BOOK REVIEW: JOURNAL OF AMERICAN CULTURE 26.4 (2003): TBA
(Ray Browne is the founder of the American Culture Association and the
Book Review Editor of the Journal of American Culture.)
HOLLYWOOD'S WHITE HOUSE:
THE AMERICAN PRESIDENCY IN FILM AND HISTORY
(University Press of Kentucky, 2003).
Peter C. Rollins and John E. O'Connor, Editors.
Trying to capture the spirit(s) of the Presidents of the United States
through the aims of the makers of movies is like trying to solidify reality
in a house of mirrors during an earthquake when the intentions of various
people and cultures and reactions rattle and
roll with private and public intentions. Sometimes such a reality is best
steadied under the hand of one person, who maintains a single point of view.
Sometimes it is better done in a computer of several informed historians who
keep unblinking eyes on the actions if the
Presidents and the motivations of movie-makers who with their several
purposes--some open, some concealed--make movies that will serve their own
purposes or those of their actors. This collection of various historians
reading history from, as it were, not the Oval
Office but the Hollywood studio accomplishes its purposes well.

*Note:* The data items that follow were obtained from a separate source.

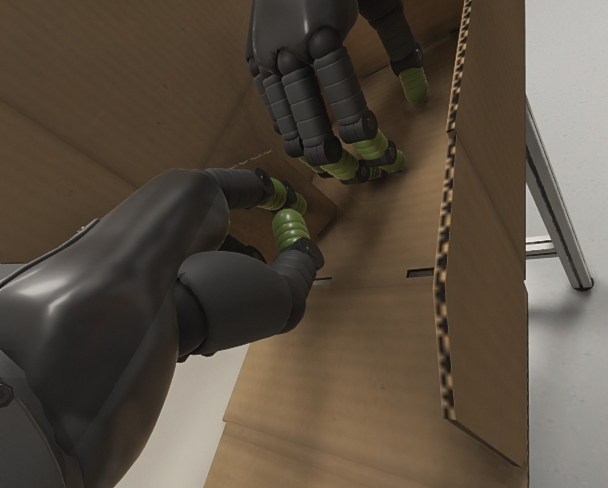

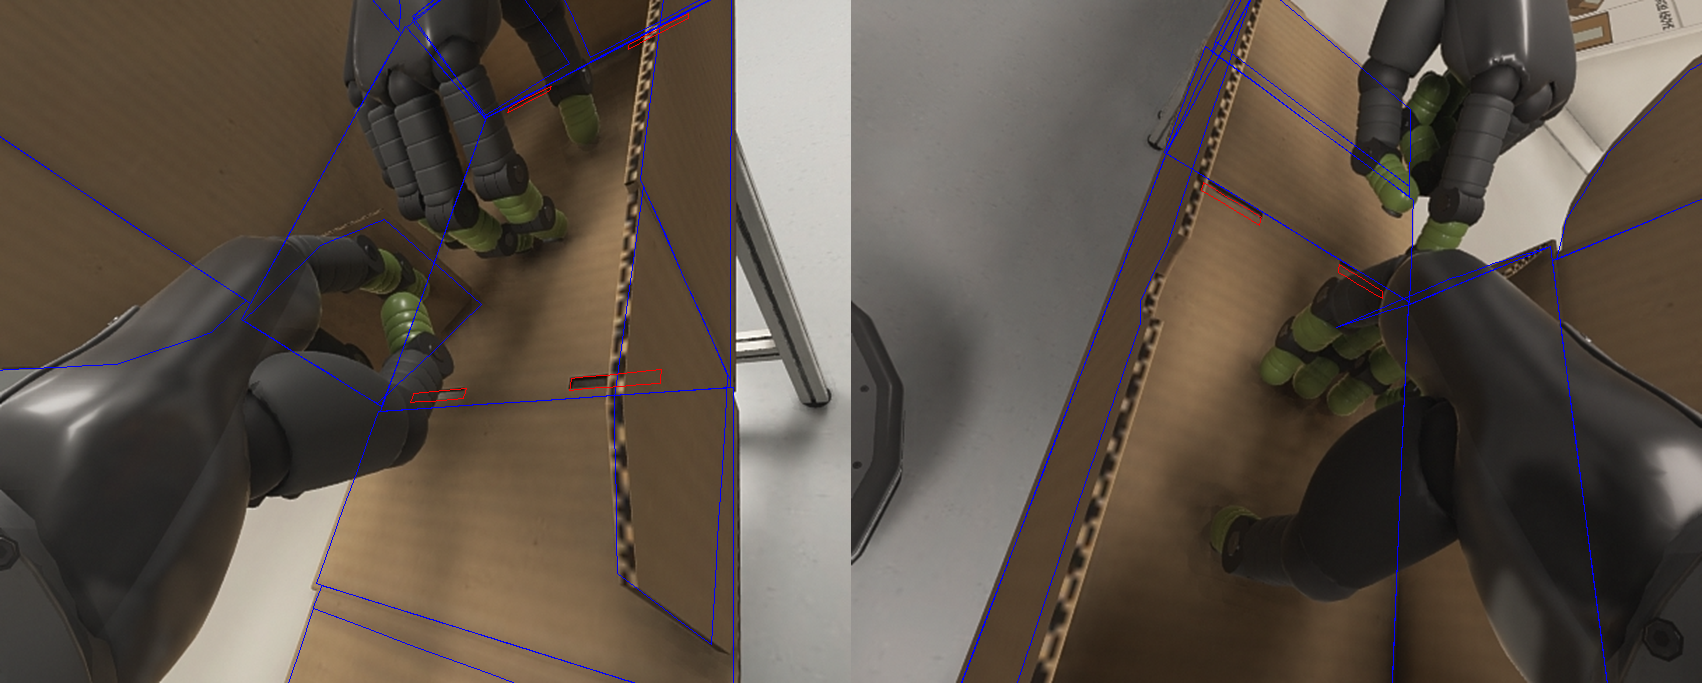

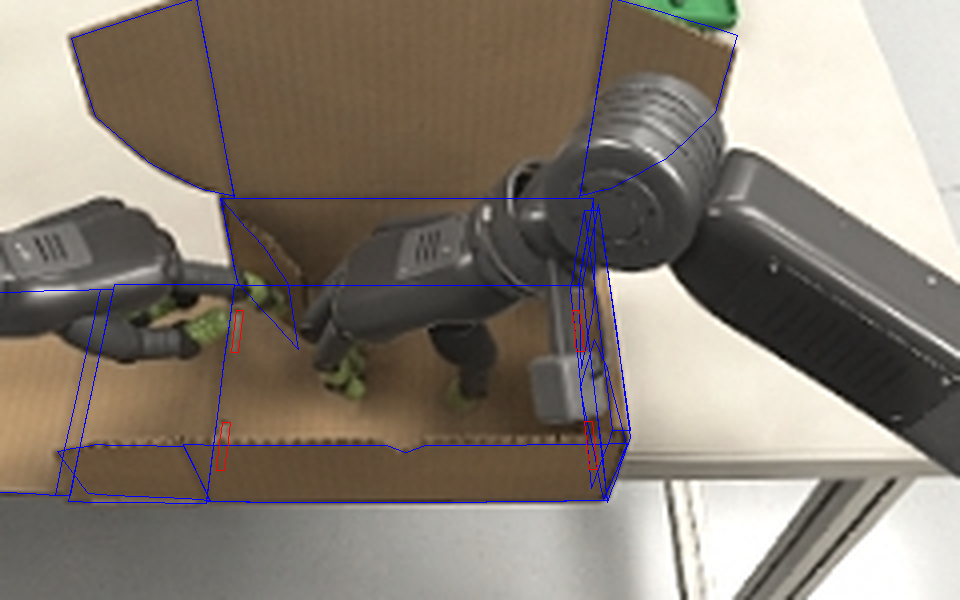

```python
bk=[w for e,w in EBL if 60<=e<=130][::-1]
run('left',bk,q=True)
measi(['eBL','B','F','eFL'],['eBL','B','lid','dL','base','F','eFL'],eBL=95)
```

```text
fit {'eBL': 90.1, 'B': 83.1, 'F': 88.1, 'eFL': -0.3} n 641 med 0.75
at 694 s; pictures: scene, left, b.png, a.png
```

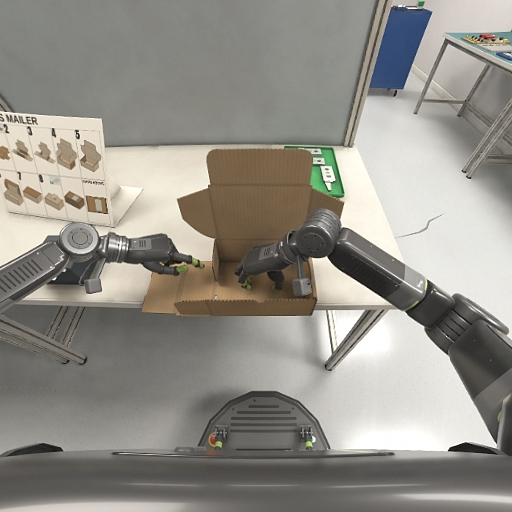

Primarily these essays demonstrate how leaders of a developing
democracy change as the demands of the public demands new approaches and new
reactions. The Oval office, as well as the visiting rooms of the White House,
is increasingly opened to the public. More and more Presidential writers,
photographers and cameras are a part of the
Presidential equipment. And carrying the most weight, perhaps, is the movie
camera. Movie critic Stanley Kaufman if probably right in saying that
included in the President's oath of office probably should be the demand that
he/she "should also swear to defend the
American filmmaker's right to use the presidency anyway they like."
This collection of essays demonstrates dramatically the filmmaker
alters reality to suit his purpose. D.W. Griffith rewrote history in his
BIRTH OF A NATION, as we have been told a hundred times. Frank Capra, and
Oliver Stone read history through their political bias. In fact, nowadays it
is difficult to find a film about the President that does not have a slant.
The insemination of the film generally begins with the President. Since TR
Presidents have known that their office was Hollywood's grandest studio, and
generally they have been happy to play a role constantly, reshooting a scene
until it came out satisfactory for the director. And increasingly they will
expand the role, serving as star on the movie stage that satisfies their
constituents, the public, themselves and history.
This volume is an excellent example of the American theater, with the
Presidents performing on a Shakespearean stage and the roles they play
sometimes successfully, sometimes miserably. We are the audience. We will be
a much more informed audience after reading the essays in this book.